Rodríguez Delgado was born in Ronda, in the province of Málaga, Spain in 1915. He received a Doctor of Medicine degree from the University of Madrid just before the outbreak of the Spanish Civil War. During the Spanish Civil War he joined the Republican side and served as a medical corpsman while he was a medical student. Rodríguez Delgado was held in a concentration camp for five months after the war ended. After serving in the camp, he had to repeat his M.D. degree, and then gained a Ph.D. at the Ramón y Cajal Institute in Madrid.

Rodríguez Delgado's father was an eye doctor and he had planned to follow in his footsteps. However, once he discovered the writings of Santiago Ramón y Cajal, a Nobel laureate in 1906, and after having spent some time in a physiology laboratory, Delgado no longer wanted to be an eye doctor. Delgado became captivated by "the many mysteries of the brain. How little was known then. How little is known now!”

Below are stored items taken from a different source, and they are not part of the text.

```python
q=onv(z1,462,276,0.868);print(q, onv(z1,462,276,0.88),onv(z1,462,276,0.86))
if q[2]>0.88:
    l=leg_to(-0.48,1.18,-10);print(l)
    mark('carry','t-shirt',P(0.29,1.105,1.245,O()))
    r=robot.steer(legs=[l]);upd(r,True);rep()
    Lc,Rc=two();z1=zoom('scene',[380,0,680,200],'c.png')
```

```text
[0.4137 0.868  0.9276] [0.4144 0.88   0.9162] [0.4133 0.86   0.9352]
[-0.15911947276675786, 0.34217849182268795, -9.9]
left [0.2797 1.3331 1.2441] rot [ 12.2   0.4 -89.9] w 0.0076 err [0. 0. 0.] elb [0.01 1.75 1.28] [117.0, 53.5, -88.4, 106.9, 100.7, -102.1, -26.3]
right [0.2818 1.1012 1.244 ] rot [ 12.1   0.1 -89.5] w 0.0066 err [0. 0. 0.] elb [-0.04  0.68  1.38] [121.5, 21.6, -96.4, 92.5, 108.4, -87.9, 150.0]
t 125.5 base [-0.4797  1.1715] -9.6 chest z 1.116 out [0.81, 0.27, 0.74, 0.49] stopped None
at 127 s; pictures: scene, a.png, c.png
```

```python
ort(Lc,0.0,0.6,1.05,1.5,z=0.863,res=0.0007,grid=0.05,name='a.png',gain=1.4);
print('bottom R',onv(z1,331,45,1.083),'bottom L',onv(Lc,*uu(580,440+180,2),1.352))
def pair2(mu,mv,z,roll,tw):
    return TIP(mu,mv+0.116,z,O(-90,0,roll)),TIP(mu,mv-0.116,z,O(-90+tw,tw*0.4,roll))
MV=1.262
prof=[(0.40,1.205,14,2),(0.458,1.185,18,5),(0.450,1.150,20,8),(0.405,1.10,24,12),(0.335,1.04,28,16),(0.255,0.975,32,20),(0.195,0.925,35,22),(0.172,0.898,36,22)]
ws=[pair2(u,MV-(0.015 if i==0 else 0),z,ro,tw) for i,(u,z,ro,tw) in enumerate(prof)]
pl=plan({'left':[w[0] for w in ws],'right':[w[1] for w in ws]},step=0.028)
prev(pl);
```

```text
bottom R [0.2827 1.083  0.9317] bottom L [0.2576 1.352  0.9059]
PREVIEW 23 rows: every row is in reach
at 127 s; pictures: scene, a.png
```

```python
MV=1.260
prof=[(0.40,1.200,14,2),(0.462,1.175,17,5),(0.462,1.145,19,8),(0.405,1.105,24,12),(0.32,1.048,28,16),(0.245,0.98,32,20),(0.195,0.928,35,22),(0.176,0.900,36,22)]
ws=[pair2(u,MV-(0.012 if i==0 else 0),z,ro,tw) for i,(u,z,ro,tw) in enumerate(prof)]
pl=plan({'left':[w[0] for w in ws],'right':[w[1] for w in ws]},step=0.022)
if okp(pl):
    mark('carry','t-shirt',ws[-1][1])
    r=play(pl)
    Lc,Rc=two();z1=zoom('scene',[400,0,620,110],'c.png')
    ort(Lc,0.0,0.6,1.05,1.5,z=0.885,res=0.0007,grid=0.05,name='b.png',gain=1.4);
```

In 1946 Rodríguez Delgado won a fellowship at Yale University in the department of physiology under the direction of John F. Fulton. In 1950, Rodríguez Delgado accepted a position in the physiology department which at the time was headed by John Fulton. By 1952, he had co-authored his first paper on implanting electrodes into humans.

The Spanish minister of Education, Villar Palasí, asked Rodríguez Delgado to help organize a new medical school at the Autonomous University of Madrid. Rodríguez Delgado accepted Palasí's proposal and relocated to Spain with his wife and two children in 1974.

Rodríguez Delgado had last moved with his wife, Caroline, to San Diego, California before his death on September 15, 2011.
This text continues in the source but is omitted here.